How Terribly Strange to be Seventy

V. Putin by Sculptor Sherry Cavan

After a career as a social science professor, Sherri Cavan became a sculptor post-retirement. Her Vladimir Putin trio above was meant to illustrate three kinds of power – the Fool, who gains power through his antics; the Predator, obvious; and the Beauty Queen, who seduces.

Sherri and I met last March on a cruise ship. She was doing Tai Chi, alone on the darkened dance floor on Deck 14. Unbeknownst to her, I was lurking in a corner of the bar, tapping away on my laptop. When she finished, I introduced myself and asked about Tai Chi. She said she’d started for the health benefits. Same with sculpting, to exercise her right brain. We talked for almost an hour. I was entranced by her energy.

Smiling an impish grin, she leaned toward me. “Do you want to know how old I am?”

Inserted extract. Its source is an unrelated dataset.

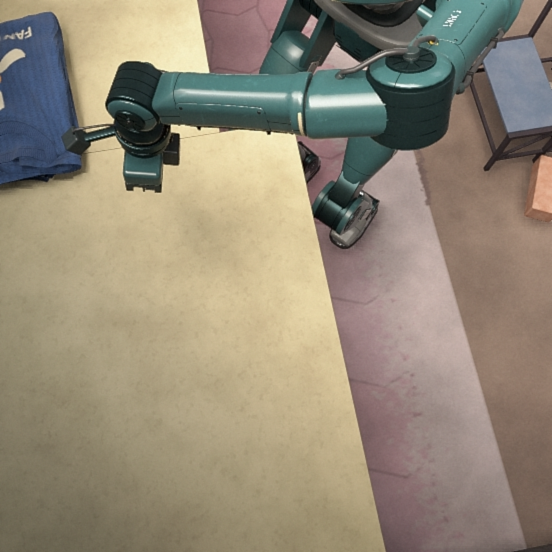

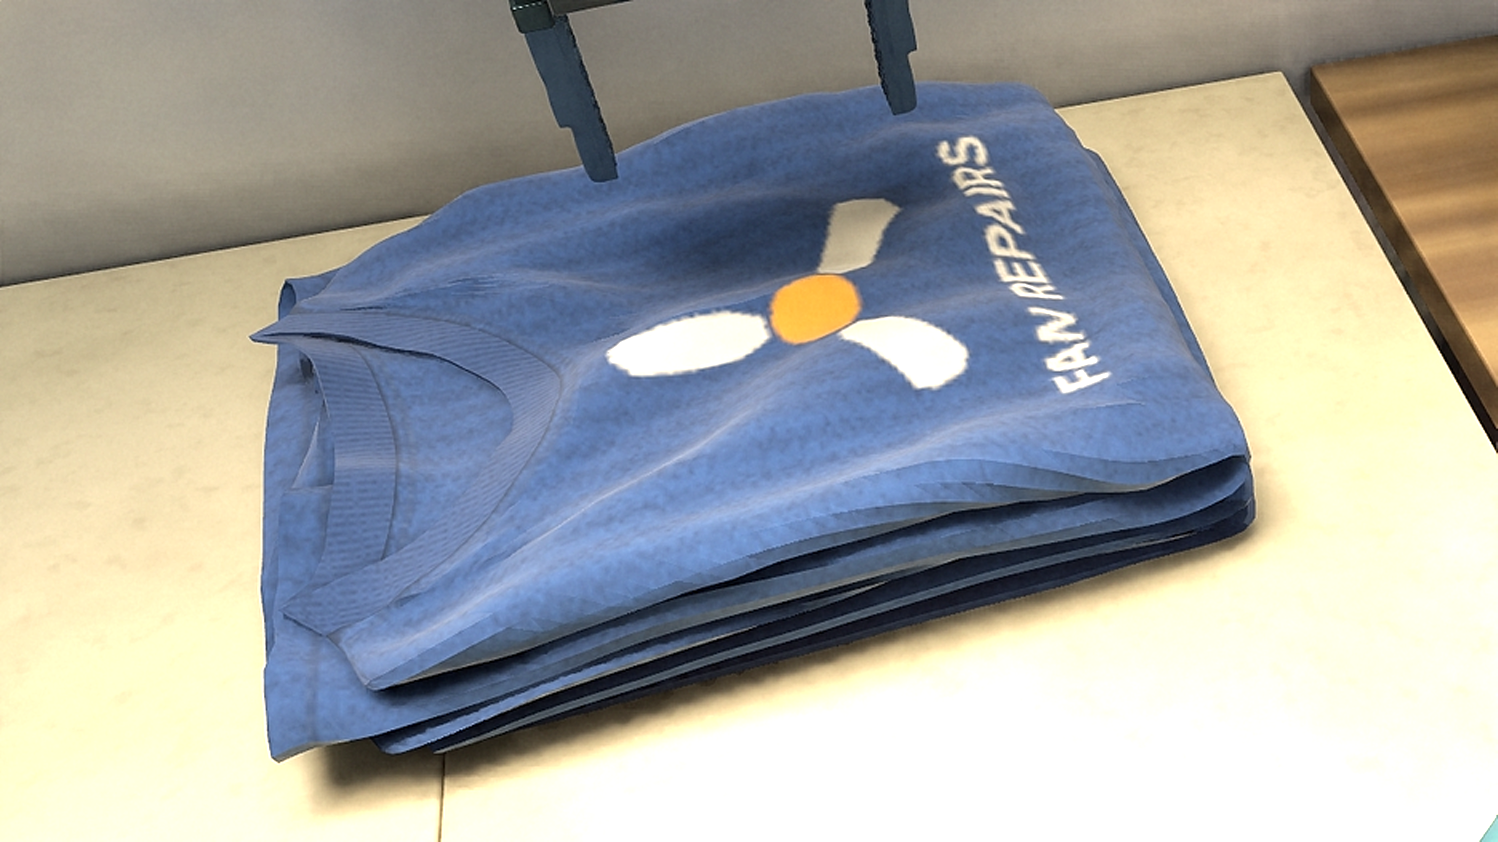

I said, “Yes, but I’m too shy to ask.”

She was seventy-five, and I could tell she was proud of it, a model of confidence and joie de vivre in older age. I wanted what she was having.

As we began our goodbyes, she said she’d recently learned to play the ukulele. For a woman cruising alone this was a cool way to socialize, as uke players tend to bring their instruments on trips. She’d jammed with a group on the beach in Waikiki a few days earlier. After I got home I saw an article about how ukulele is hot right now.

I loved Sherri’s wit, humor and curiosity. If she wanted to know something, she went out and learned it. I felt drawn to her aliveness. Sherri is exceptional, but she represents a wave of change in regard to aging. My husband has made lots of friends on the tennis courts, men in their mid-seventies who are gourmet cooks, singers, world travelers, speakers, writers, and government activists. Remember how we used to see old people when we were young? Here’s a reminder: the lyrics to Old Friends by Simon and Garfunkel. They wrote it as young men in 1968.

Old friends, old friends sat on their park bench like bookends

A newspaper blowin’ through the grass

Falls on the round toes of the high shoes of the old friends

 

Old friends, winter companions, the old men

Lost in their overcoats, waiting for the sun

The sounds of the city sifting through trees

Settles like dust on the shoulders of the old friends

 

Can you imagine us years from today, sharing a park bench quietly

How terribly strange to be seventy…

I wonder if we’re aging more slowly these days. Not just older people; on the other end of the age scale, young people seem to take longer to mature. Maybe it’s all the preservatives in our food. Better living through chemistry.

Are You Downsizing?

At our age, some of us are beginning to feel material possessions are a burden. Maybe we’re returning to our sixties roots, or maybe we’re tired of the family-sized house, the multiple sets of dishes, the appliances. We’ve had it with closets full of clothes, linens, and seasonal decorations that now feel like a job to take out, set up, pack up and put away. With our kids grown and careers not so much of a consideration, it’s easier to lighten your footprint.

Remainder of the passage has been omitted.